Under section 1983, Plaintiff must demonstrate that each defendantpersonally participated in the deprivation of his rights. Jones v. Williams, 297 F.3d 930, 934 (9th Cir. 2002). This requires the presentation of factual allegations sufficient to state a plausible claim for relief. Iqbal, 556 U.S. at 678-79; Moss v. U.S. Secret Service, 572 F.3d 962, 969 (9th Cir. 2009). The mere possibility of misconduct falls short of meeting this plausibility standard. Iqbal, 556 U.S. at 678; Moss, 572 F.3d at 969.
A. Summary of Allegations
Plaintiff was incarcerated at California Correctional Institution (CCI) in Tehachapi when the events at issue in this action occurred. Plaintiff names Chief Deputy Warden M. Carrasco; Sergeants C. Turner and B. Mello; Correctional Officers J. Heil, Cable, Hollins, Blakemanship, Syner, and Cinch; Correctional Counselors Cassaway and M. Dailo; Lieutenant R. A. Gonzales and D. Crounse; and Inmate Appeals Chief N. Grannis as defendants. Plaintiff seeks damages and injunctive relief, but since Plaintiff is no longer incarcerated at CCI, he is limited to seeking damages.*fn1
Plaintiff separates his allegations into four "claims." In claim one, Plaintiff alleges that following his arrival at CCI on March 12, 2008, Defendant Heil told him on March 19, 2008, that he would be getting his medical appliances and legal work within seven days, but he never received them. On April 17, 2008, Plaintiff was told by Defendant Cable and Correctional Officer Wells that a lot of his property was missing and he needed to "get with" Defendant Mello and file an appeal so they could investigate and re-inventory his property. (Doc. 1, Comp., p. 3.) Plaintiff alleges that once he exhausted his state remedies, he had fifty-five days to mail his property home.
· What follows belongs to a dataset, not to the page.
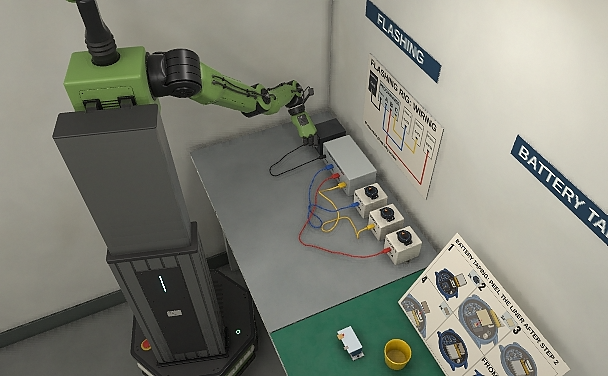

Plaintiff alleges that Defendant Mello told Defendants Cable and Heil to re-inventory Plaintiff's property and inform him what was missing.
On April 25, 2008, Defendant Heil told Plaintiff that all of his property had been destroyed. The previous week, Defendant Heil had been told to mail Plaintiff's thousands of photos, three photo albums, and jewelry home, and Plaintiff had signed three trust withdrawal slips. Defendant Heil lied and first said Plaintiff had not done so, but then said Plaintiff did not have enough funds. Plaintiff alleges that he had fifty-five days to send his property home, but Defendant Heil was angry because Defendant Mello had made him re-inventory the property, so he destroyed it.
In claims 2 and 3, Plaintiff alleges that on May 28, 2008, he was "illegally" retained in the (Security Housing Unit) SHU by Defendant Carrasco for eight months. (Comp., p. 4.) Plaintiff alleges that he was retained in the SHU in retaliation for exercising his First Amendment rights, and he also alleges that he was retained based on some old confidential informant forms from 2005. (Comp., p. 4.) Plaintiff alleges that Defendant Carrasco could have referred him to the Departmental Review Board for three years and did not, but once he started filing grievances against her staff, "all of a sudden" he had enemy concerns after completing his SHU term. (Id., p. 5.) Plaintiff alleges that Defendant Carrasco allowed her staff to destroy his property every time he exercised his First Amendment rights by filing an inmate appeal; and she refused to acknowledge and report her officers, Defendants Hollins, Blakemanship, Citch, and Syner, who told the blacks, Mexicans, and Hispanics that Plaintiff was a snitch working for CDCR.
Plaintiff alleges that he was told per article 43 of the Departmental Operations Manual, he could not have his ASU/SHU allowable property. Plaintiff filed an appeal and requested a copy of article 43, which clearly stated he was allowed to have his television, canteen items, and legal work. Plaintiff caught Defendants Carrasco, Zanchi, and Cassaway in a lie, but they still denied him his food, television, and property. Plaintiff alleges that all the other inmates in the building pending DRB referral were given their televisions, food, and property except for him. Plaintiff asked for his money back since his food items were going to spoil.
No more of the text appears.